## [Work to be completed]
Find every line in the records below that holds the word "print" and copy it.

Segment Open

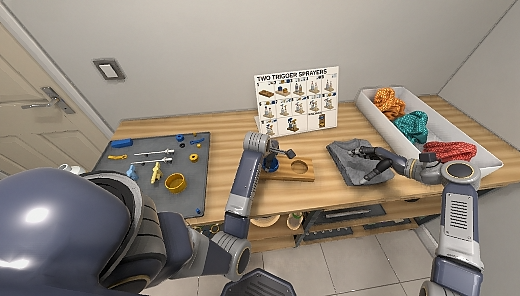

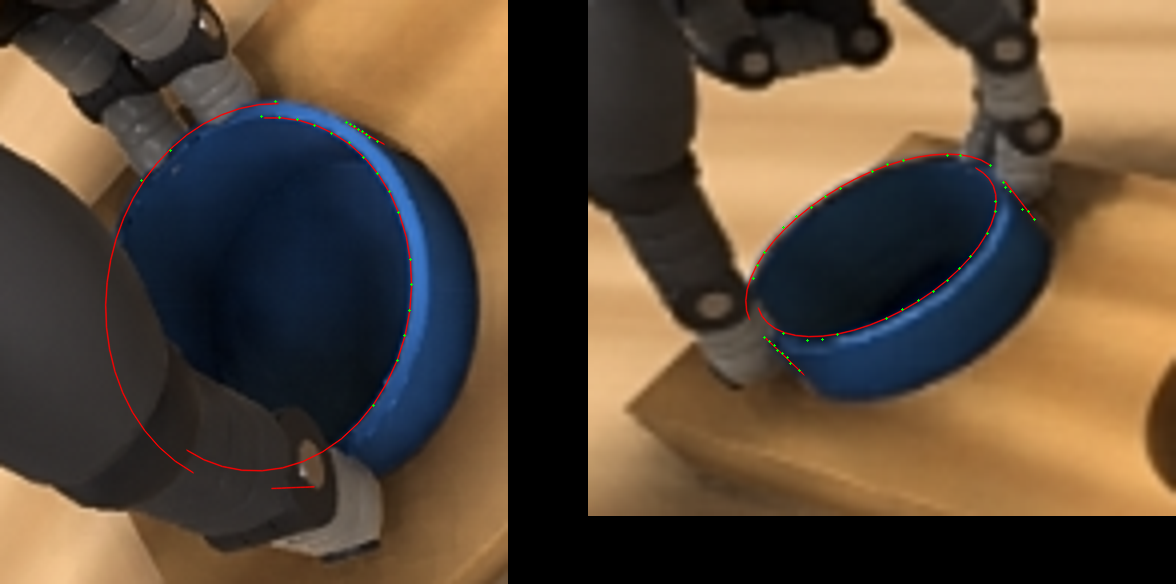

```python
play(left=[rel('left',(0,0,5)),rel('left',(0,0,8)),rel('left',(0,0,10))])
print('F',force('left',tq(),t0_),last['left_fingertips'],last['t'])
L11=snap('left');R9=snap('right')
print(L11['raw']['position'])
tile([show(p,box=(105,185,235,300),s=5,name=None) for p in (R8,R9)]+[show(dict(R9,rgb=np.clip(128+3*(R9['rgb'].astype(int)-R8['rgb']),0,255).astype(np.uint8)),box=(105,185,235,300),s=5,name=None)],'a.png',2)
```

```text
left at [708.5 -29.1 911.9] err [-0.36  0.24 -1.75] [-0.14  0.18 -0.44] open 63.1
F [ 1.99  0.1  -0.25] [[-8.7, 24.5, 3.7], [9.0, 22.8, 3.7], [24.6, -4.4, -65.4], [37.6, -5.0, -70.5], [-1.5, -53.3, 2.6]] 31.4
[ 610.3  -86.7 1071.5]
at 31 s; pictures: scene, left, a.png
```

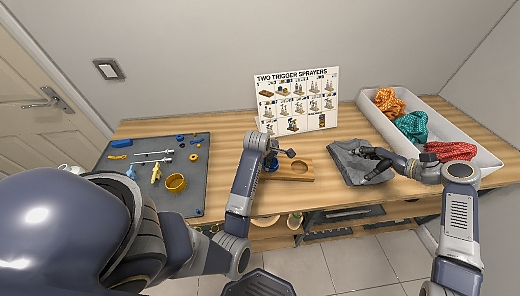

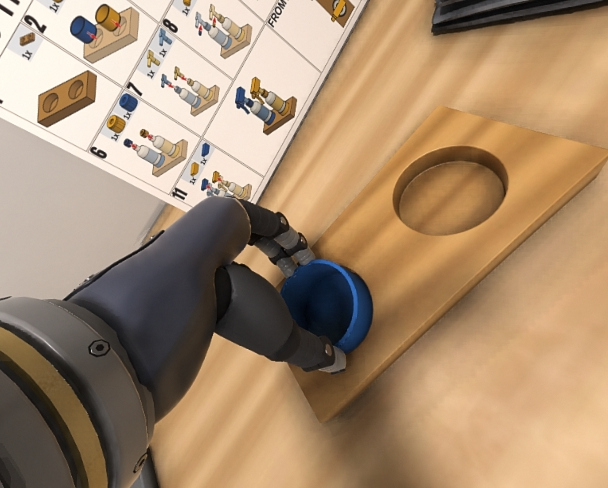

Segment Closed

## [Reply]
print('F',force('left',tq(),t0_),last['left_fingertips'],last['t'])
print(L11['raw']['position'])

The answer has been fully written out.